Chemical recycling, on the other hand, allows the production of ‘food-grade’ material, which is required for cosmetics packaging in contact with the bulk. Organisations like the ISCC (International Sustainability & Carbon Certification) certify their supply chain for traceability – thereby countering greenwashing, too.
The final steps involve using the material to manufacture new products – and selling them, too. Manufacturers may offer PCR packaging solutions, but brands must be willing to buy them. A change in mindset is required among both brands and consumers, especially in the luxury segment. Recycling plastic affects its aesthetics and may result in imperfections. However, these imperfections can be considered part of a product’s ‘beauty’, sending strong messages of sustainability and responsible behaviour.

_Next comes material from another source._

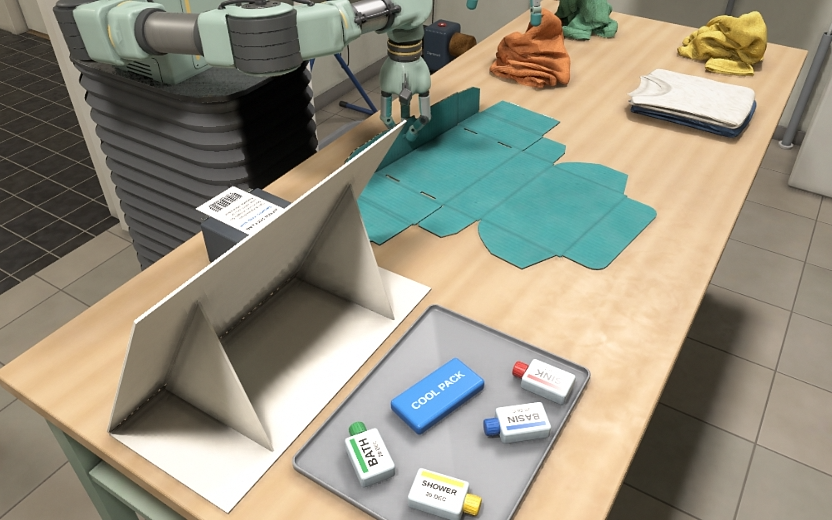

The cost impact will have to be accepted as part of the trade-off. In other sectors like food, this acceptance has already been won. No doubt beauty will not be far behind, especially with ethically-minded younger generations growing up and gaining purchasing power.
Driving the change
Climate change is a priority for all industries now, not just beauty and, by extension, cosmetics packaging. The 2030 Agenda for Sustainable Development offers a clear roadmap, with goals set by the United Nations back in 2015. In addition to voluntary measures, legislation is being introduced, most prominently in Europe. The EU Packaging and Packaging Waste Regulation (PPWR) is expected to come out in the next two years. Meanwhile, local legislation is hitting the packaging industry, introducing taxes for non-recycled plastics. In Spain, for example, this has been implemented at a cost to the importer or manufacturer of €0.45 per kg introduced in the Spanish market.
Once legislation regarding the use of recycled plastics is enforced worldwide, demand for PCR will soar, possibly beyond available supply. The number and spread of recyclers must grow exponentially and will likely require government incentives or grants to meet future demand.
The reduction of CO2 emissions is a clear goal of the 2030 Agenda and switching to recycled material is among the many building blocks to get there. We are already rethinking packaging, from refillable and reusable designs, through renewable resource usage, to implementation of low-impact and even carbon-neutral processes. The ultimate aim is to change the way we work to have a positive impact on the planet and on society. However, in the meantime, we have mountains of plastic waste covering the earth’s surfaces. Using PCR plastic as raw material – with an efficient, earth-friendly PCR value chain – will go a long way towards reversing its impact.